More than half of city’s homeless population have experienced severe trauma, researchers find
CAROLINE ALPHONSO, October 8, 2008, The Globe and Mail
TORONTO — More than one in three of Toronto’s homeless suffered a traumatic brain injury prior to ending up on the streets, a new study indicates, suggesting that mental health is linked to homelessness.
The paper, published yesterday in the Canadian Medical Association Journal, found that more than half of the homeless population in the city have experienced a severe brain injury, and 70 per cent of them did so before ending up on the streets.
“This raises the possibility that brain dysfunction as a result of a trauma to the head might cause people to essentially drift downwards in society in a way that might end up causing them to become homeless,” Stephen Hwang, one of the study’s authors and a research scientist at St. Michael’s Hospital, said yesterday.
Traumatic brain injury is usually caused from car accidents, falls or assaults, and can result in cognitive impairment, attention deficits and emotional instability.
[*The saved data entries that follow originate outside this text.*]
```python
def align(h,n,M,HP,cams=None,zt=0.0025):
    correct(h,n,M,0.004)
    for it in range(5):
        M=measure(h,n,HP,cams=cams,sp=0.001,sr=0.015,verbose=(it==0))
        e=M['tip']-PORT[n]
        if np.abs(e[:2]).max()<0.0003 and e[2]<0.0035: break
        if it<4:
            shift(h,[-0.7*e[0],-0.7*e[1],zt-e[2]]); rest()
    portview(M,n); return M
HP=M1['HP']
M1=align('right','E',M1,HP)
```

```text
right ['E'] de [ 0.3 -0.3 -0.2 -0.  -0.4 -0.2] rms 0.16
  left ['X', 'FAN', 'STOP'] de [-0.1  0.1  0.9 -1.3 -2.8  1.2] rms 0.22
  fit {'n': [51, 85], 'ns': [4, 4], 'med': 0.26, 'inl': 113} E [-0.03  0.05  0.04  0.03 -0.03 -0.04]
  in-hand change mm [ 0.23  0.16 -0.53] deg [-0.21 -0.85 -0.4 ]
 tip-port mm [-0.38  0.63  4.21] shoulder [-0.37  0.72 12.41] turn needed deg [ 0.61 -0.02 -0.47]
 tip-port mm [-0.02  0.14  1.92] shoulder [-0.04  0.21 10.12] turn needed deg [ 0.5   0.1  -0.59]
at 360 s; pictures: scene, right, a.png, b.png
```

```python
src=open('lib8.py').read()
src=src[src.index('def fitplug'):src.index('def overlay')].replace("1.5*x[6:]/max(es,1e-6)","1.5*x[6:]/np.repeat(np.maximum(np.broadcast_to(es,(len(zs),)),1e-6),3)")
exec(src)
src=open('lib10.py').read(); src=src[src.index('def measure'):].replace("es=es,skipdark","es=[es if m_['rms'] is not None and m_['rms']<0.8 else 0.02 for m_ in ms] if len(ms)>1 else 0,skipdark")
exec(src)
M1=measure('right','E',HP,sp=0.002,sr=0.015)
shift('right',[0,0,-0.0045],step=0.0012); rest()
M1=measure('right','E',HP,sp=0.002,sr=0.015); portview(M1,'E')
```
While not everyone who has suffered from brain trauma will end up homeless, the research paper shows a disproportionately large number of homeless people with traumatic head injuries.
In the study, Dr. Hwang and his colleagues surveyed 904 people at homeless shelters and meal programs between 2004 and 2005. Traumatic brain injury was defined as a self-reported head injury that left the person dazed, confused, disoriented or unconscious.
“This study is the first to show that the roots of homelessness may sometimes lie in a serious head injury that occurred in the person’s past. We need to explore the possibility that providing better rehabilitation and services for vulnerable people with head trauma may help prevent them from becoming homeless in the future,” Dr. Hwang said.
Anita Palepu, a professor in the department of medicine at the University of British Columbia, said health-care providers should take note of the findings and look to see whether patients with head trauma are at risk for subsequent mental health illnesses or addictions.
“This is really going to be a wake-up call for people to do better inquiries around traumatic brain injury amongst the vulnerable populations,” Dr. Palepu said.
For Gary Mulligan, 47, a severe head injury three decades ago left him in a coma for three months, ruined his life, and years later, put him on the streets.
While riding a friend’s motorcycle in Dawson Creek, B.C., Mr. Mulligan failed to yield, got hit by a pickup truck and was pinned under a car. Since then, he has moved in and out of rehab several times, eventually ending up in Toronto where he was accepted into a co-op housing unit.
But things got worse when Mr. Mulligan started drinking and taking drugs. He was kicked out of the housing unit.
With the help of his sister, he got help from the Community Head Injury Resource Services of Toronto, a non-profit charitable organization. Today, Mr. Mulligan, who is blind in his left eye and partly paralyzed on the left side of his body, lives in the group’s apartment complex in Scarborough where he receives support.
“As soon as you can, find a structured program … because it’s a big world out there and you’re not the only one who has issues,” he advised others like him.
“The brain injury makes a big difference in your life. You become naive and taken advantage of.”